The actors worked with a choreographer to get down the moves — and Daniels, 94, took center stage. “Bill was one of the guys who’s like, ‘Let’s do this.’ He’s done musicals, like, no problemo. He jumped right in. Will was also amazing,” the Cabin Fever actor recalled. “Those were the episodes that I hated where they would throw stuff like that. That and then there was a karaoke episode as well. I had to sing. They would always be like, ‘It’s going to be fine!’ And they’d bring in some, like, coach or choreographer or singing coach to help us. And I was always so nervous and uptight. I’d be like, ‘I can’t do this. I don’t want to have to do this.’ But in retrospect, it was so hysterical. It was so much fun. And Bill’s commitment — you can see it! He committed so hard.”
“Bill’s a really funny guy. He’s [such a] professional. I didn’t even realize at the time that he had been a child actor. He started working I think at 5. He never really let us know that. He always treated us as adults from day one, which when we were, like, 12 and 13 it was a little bit intimidating. I remember being scared of him. And that eventually grew into so much respect,” Strong told Us. “This is a man who would show up, memorize, never deviate, always on time. And he was really a role model for us on how to be. We were crazy kids trying to have a good time. … He had everything figured out from the moment he walked on set. He treated everybody with respect, whether it’s the craft service guy, the camera operator. Everybody deserves the same amount of respect. And that trickled down throughout the entire set. And that was really him leading the charge.”
Since the series wrapped, Strong has reunited with Daniels on several occasions, more recently at conventions for the show.
“He’s a smart, politically active guy. I remember one of my first conversations with him when I was 12 or 13, I thought he was British. I didn’t understand that he was, like, an east coast theater actor. He was this trained theater actor. I thought he was a British dude. I have so much respect and now I can cherish those memories,” Strong added. “The man is 94 now and he’s still with it, still sharp as a tack, still having engaging conversations. So I love it. I love him.”

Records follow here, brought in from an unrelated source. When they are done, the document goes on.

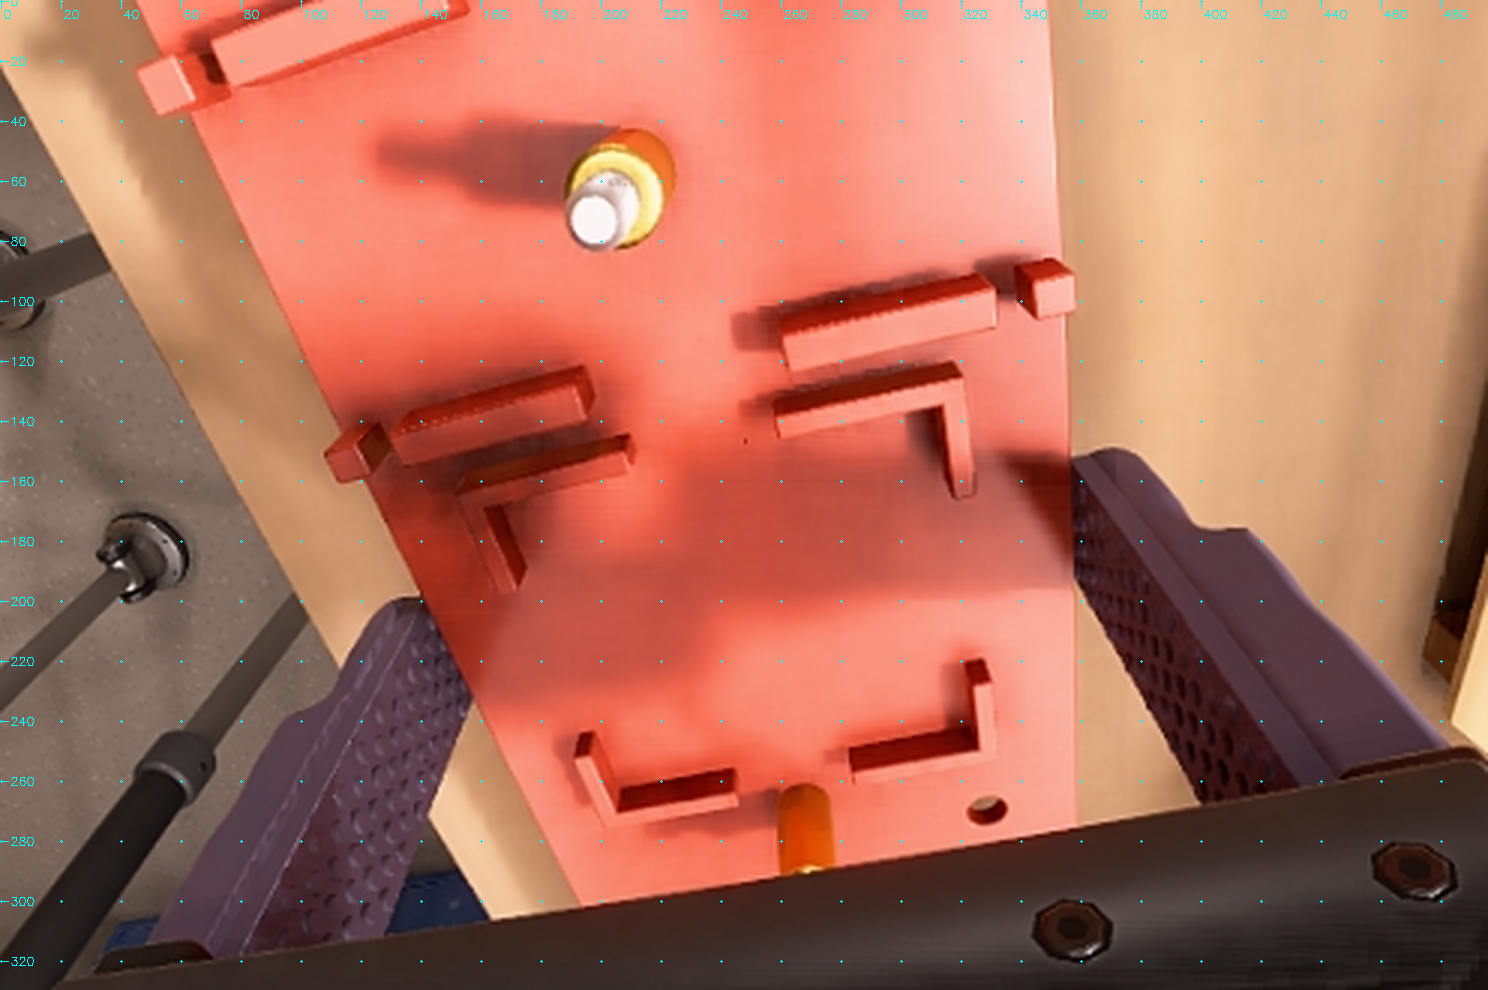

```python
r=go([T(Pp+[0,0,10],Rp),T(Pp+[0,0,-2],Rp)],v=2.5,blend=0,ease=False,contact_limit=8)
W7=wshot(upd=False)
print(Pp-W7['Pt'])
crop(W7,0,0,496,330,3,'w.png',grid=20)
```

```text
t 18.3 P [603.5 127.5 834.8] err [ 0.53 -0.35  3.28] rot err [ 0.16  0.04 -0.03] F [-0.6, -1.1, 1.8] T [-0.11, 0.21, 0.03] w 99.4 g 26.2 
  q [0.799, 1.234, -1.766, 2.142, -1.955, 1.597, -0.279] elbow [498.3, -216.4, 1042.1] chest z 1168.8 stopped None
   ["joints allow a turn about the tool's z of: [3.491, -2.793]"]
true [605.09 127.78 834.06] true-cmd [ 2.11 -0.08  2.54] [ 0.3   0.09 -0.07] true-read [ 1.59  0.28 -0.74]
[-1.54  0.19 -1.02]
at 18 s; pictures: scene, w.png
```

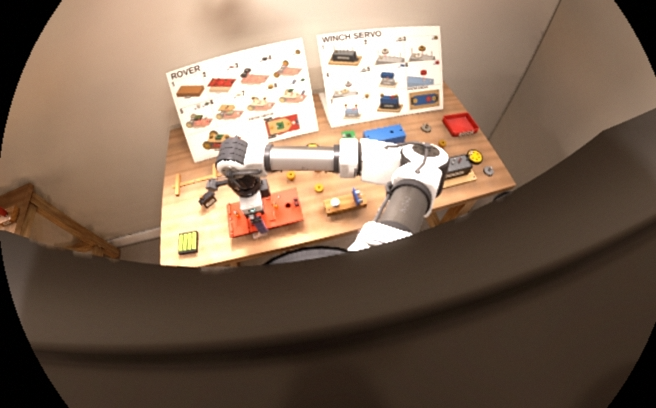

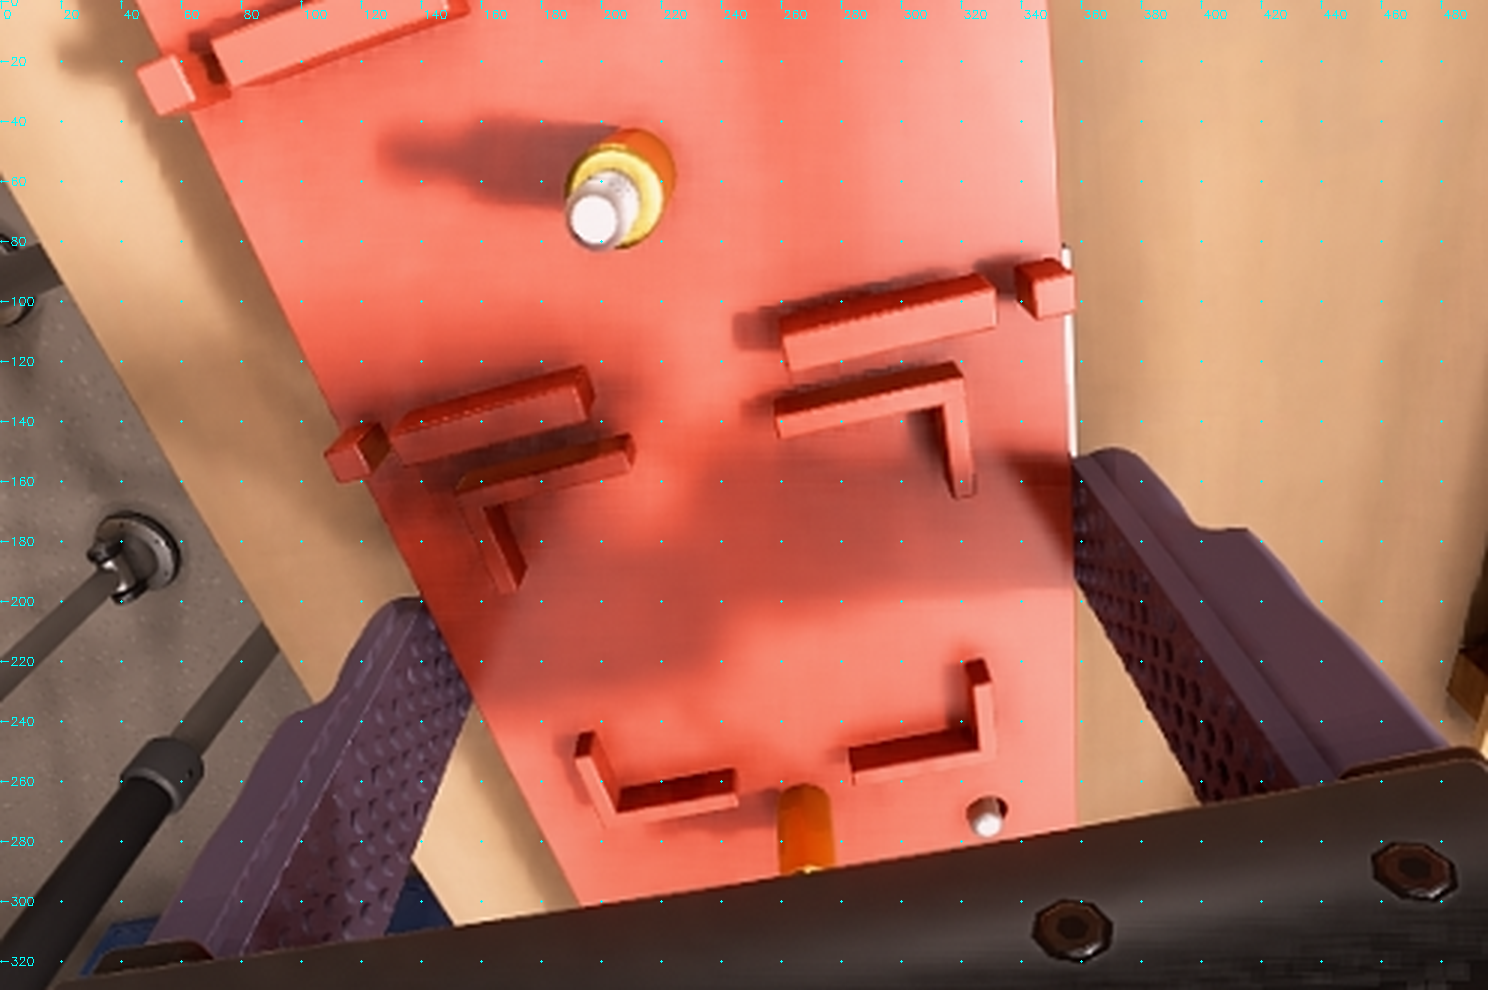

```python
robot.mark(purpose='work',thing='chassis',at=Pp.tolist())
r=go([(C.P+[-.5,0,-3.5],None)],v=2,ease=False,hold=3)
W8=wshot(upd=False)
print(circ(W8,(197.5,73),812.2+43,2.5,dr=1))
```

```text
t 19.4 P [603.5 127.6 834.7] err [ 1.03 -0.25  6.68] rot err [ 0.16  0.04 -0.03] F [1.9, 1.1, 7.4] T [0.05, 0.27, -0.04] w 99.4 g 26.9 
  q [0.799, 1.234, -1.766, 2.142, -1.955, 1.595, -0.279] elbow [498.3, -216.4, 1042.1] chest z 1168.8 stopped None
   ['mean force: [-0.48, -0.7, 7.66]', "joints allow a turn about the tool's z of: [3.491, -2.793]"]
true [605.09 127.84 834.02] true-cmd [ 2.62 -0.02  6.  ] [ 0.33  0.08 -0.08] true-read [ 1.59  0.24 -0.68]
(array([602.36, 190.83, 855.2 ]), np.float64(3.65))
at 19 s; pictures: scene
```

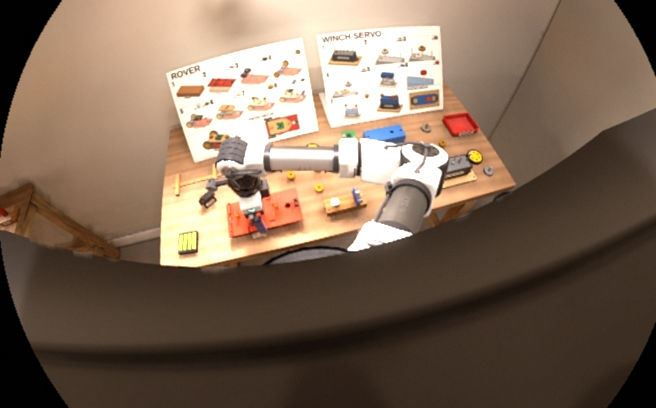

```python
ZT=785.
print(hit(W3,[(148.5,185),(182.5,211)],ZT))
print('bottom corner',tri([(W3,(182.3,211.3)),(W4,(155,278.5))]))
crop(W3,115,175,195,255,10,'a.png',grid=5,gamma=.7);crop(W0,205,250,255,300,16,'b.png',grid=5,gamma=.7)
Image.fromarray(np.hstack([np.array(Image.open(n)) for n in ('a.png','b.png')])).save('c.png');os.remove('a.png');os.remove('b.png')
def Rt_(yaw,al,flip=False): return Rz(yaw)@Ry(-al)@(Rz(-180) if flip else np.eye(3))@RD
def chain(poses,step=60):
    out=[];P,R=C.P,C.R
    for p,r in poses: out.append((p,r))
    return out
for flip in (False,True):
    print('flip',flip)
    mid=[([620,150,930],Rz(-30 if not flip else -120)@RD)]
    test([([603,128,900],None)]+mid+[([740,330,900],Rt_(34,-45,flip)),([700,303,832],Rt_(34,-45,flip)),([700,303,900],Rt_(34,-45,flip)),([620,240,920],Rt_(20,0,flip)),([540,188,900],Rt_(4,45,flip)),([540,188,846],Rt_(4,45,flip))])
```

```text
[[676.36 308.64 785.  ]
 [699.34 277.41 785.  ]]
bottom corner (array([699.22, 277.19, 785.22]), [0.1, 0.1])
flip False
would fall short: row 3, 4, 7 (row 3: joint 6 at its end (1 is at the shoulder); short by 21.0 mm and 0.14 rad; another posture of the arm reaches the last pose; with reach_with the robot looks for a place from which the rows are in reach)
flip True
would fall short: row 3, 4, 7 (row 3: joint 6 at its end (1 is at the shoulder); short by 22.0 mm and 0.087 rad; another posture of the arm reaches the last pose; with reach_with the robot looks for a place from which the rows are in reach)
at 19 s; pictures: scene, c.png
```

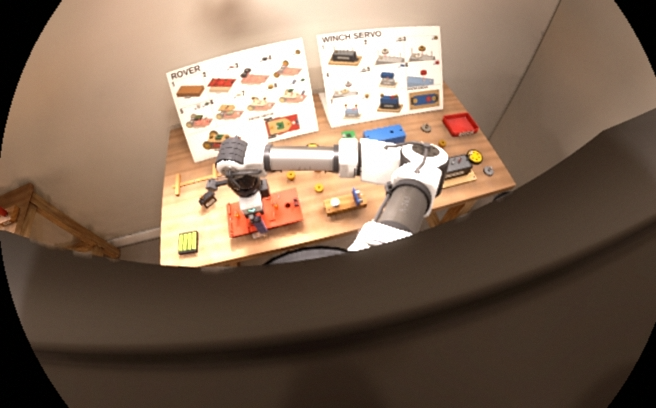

Daniels’ Mr. Feeny was a mentor for Cory, Eric, Shawn and Topanga — and in order for him to stick around, the producers switched up his career through the years. He played their teacher, principal and later college professor.
“Of course, we always say the joke about the fact that he was always going to be a part of the show. So no matter how old we got or how far we got from sixth grade. He was always going to have to be there,” Strong explained. “It’s like one of those hokey [things] of Boy Meets World that’s kind of cool.”
The series finale would show the students saying their final farewell to Mr. Feeny in his classroom, with the actors crying real tears.
“Believe in yourselves. Dream. Try. Do good,” Mr. Feeny told them.
“Don’t you mean do well?” Topanga asked. He replied: “No. I mean do good.”
For Strong, he hopes the relationships that were portrayed made an impact on audiences. “In the early episodes they make jokes [about Shawn] like, ‘Haha, this kid lives in a trailer park and has a crappy life.’ And then by the end, it was like, ‘No this kid needs help. This family and this friendship is going to save him and ultimately allow him to thrive.’ And I think that that message resonates with so many people,” he told Us. “That your childhood is important. Friends, your boyfriend, your girlfriend, those things affect you. But I think that, especially in the nineties. … These people matter, your teachers matter, your family matters and your relationships matter.”